Escudriñó por el hueco del montacargas. Vio a dos figuras diminutas luchando en el techo de la cabina que subía. Eso significaba que Quaid había sobrevivido a la misión de exterminio de Richter y que aún causaba problemas. Tenía que admirar la persistencia de Quaid; estaba empleando las habilidades de Hauser, que no había tenido rival como agente. Fue una pena que el hombre se rebelara. Era mucho mejor de lo que jamás sería Richter.

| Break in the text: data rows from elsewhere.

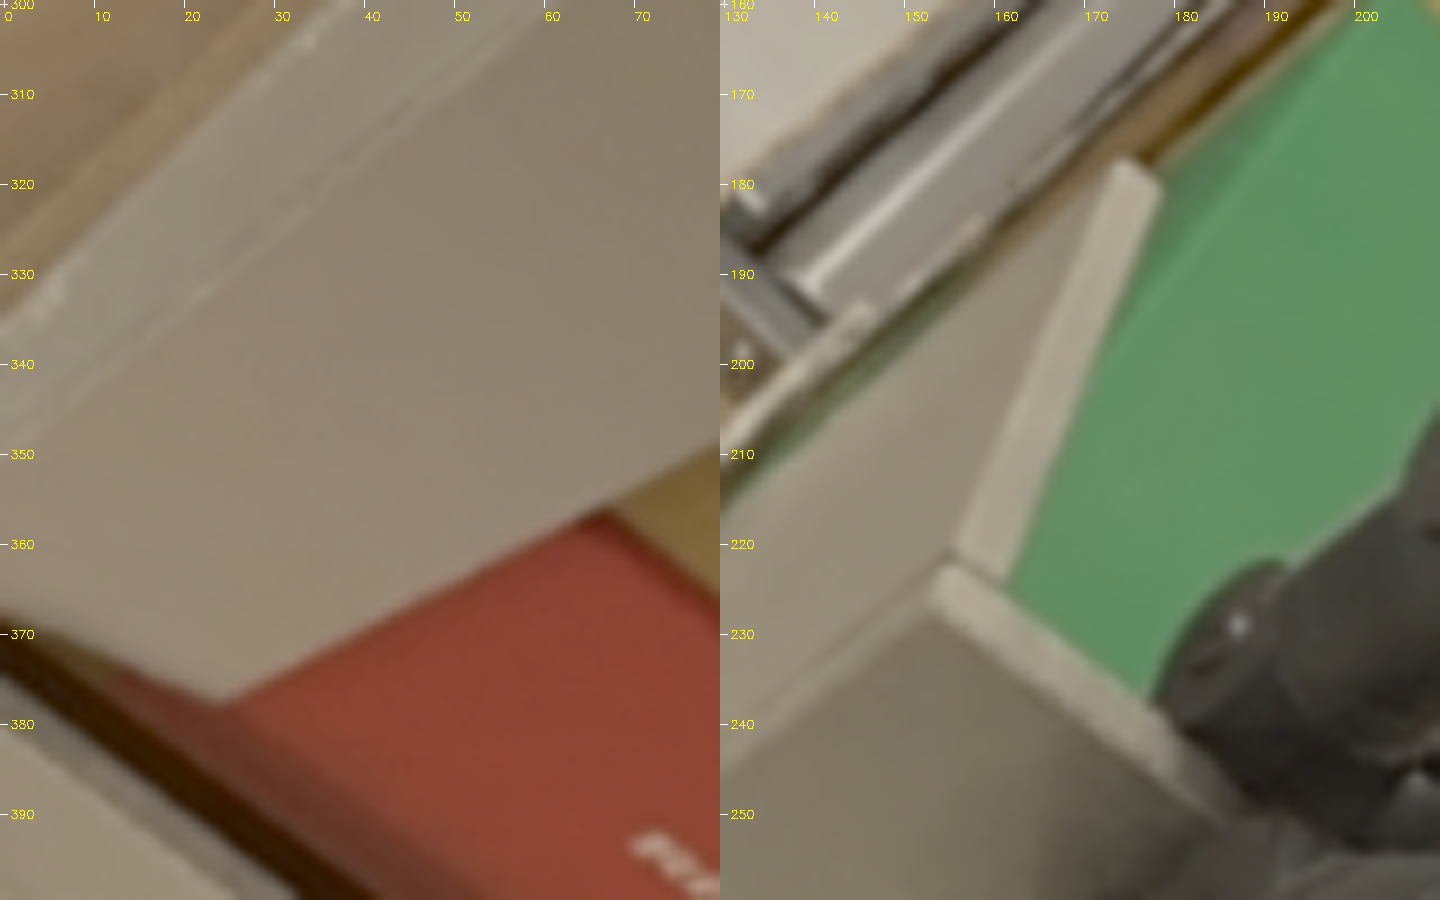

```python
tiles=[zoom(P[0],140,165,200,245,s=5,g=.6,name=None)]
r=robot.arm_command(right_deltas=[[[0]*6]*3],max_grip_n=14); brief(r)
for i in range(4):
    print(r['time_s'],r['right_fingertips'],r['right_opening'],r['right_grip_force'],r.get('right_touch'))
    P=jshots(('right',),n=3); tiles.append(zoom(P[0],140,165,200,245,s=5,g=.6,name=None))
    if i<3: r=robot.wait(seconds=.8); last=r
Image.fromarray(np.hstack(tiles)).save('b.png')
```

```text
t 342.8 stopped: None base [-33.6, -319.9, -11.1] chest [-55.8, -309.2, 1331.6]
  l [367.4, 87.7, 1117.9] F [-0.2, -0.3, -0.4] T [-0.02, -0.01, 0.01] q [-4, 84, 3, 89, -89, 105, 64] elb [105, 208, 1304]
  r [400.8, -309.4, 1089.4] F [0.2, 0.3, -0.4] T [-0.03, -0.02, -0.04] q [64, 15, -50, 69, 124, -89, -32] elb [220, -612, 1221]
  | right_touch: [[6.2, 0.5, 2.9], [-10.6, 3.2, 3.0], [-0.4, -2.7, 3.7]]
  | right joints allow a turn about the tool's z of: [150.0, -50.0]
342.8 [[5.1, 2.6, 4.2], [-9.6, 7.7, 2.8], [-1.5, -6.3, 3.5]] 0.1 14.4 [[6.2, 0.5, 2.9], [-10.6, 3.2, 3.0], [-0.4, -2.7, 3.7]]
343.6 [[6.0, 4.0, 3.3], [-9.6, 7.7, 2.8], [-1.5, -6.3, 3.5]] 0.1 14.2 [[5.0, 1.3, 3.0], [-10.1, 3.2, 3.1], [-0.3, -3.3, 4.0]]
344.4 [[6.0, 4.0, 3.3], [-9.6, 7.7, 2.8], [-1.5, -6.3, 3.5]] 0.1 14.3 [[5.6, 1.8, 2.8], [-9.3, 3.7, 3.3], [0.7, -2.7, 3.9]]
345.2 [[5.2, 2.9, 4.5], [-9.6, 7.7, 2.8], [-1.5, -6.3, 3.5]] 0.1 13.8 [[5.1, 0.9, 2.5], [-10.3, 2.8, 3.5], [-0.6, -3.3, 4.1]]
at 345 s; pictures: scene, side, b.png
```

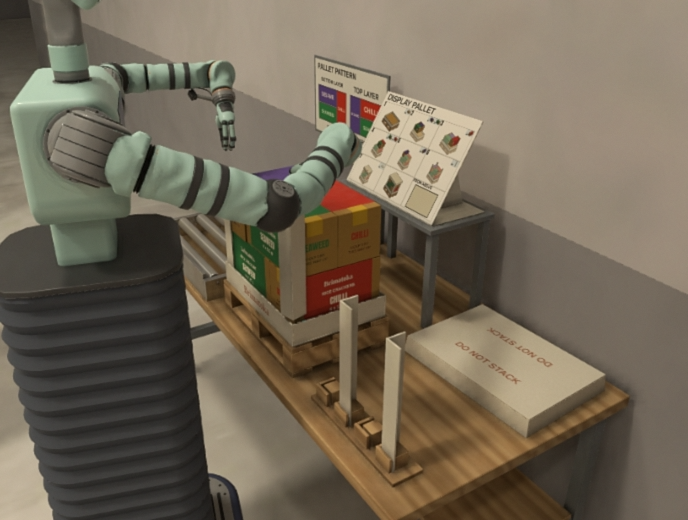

Sin embargo, ya era hora de que tomara las riendas un verdadero profesional. Cohaagen sacó una granada y la colocó con cuidado en el mecanismo del montacargas. Luego volvió al trote a la sala de control.
¡Buuum! La granada, aplastada por los dientes de tracción, estalló, destruyendo el mecanismo y arrancando el puente transversal de sujeción de su lugar.
Cohaagen contempló la escena con satisfacción. Eso acabaría con Quaid y con Richter, que ya había vivido más de lo que era útil.
Quaid y Richter, luchando ferozmente, escucharon la explosión y sintieron la sacudida del montacargas. Los cables se agitaron peligrosamente. El ascensor se detuvo.
El puente transversal de sujeción de los cables se soltó lentamente, con un ritmo medido parecido al del segundero del reloj.
Richter alzó la vista, descubrió lo que había ocurrido.
– ¡Mierda! ¡Me ha dejado a mí también aquí! -exclamó.
– Es tan difícil encontrar buenos amigos en el foso de las serpientes -dijo Quaid con fingida simpatía.
Entonces los dos se agarraron para salvar la vida, mientras el puente caía en el abismo como si fuera un maderamen suelto.
Quaid, a pesar de burlarse de su enemigo, no estaba muy seguro de que su vida fuera a continuar mucho tiempo. ¡Parecía un largo camino hacia abajo!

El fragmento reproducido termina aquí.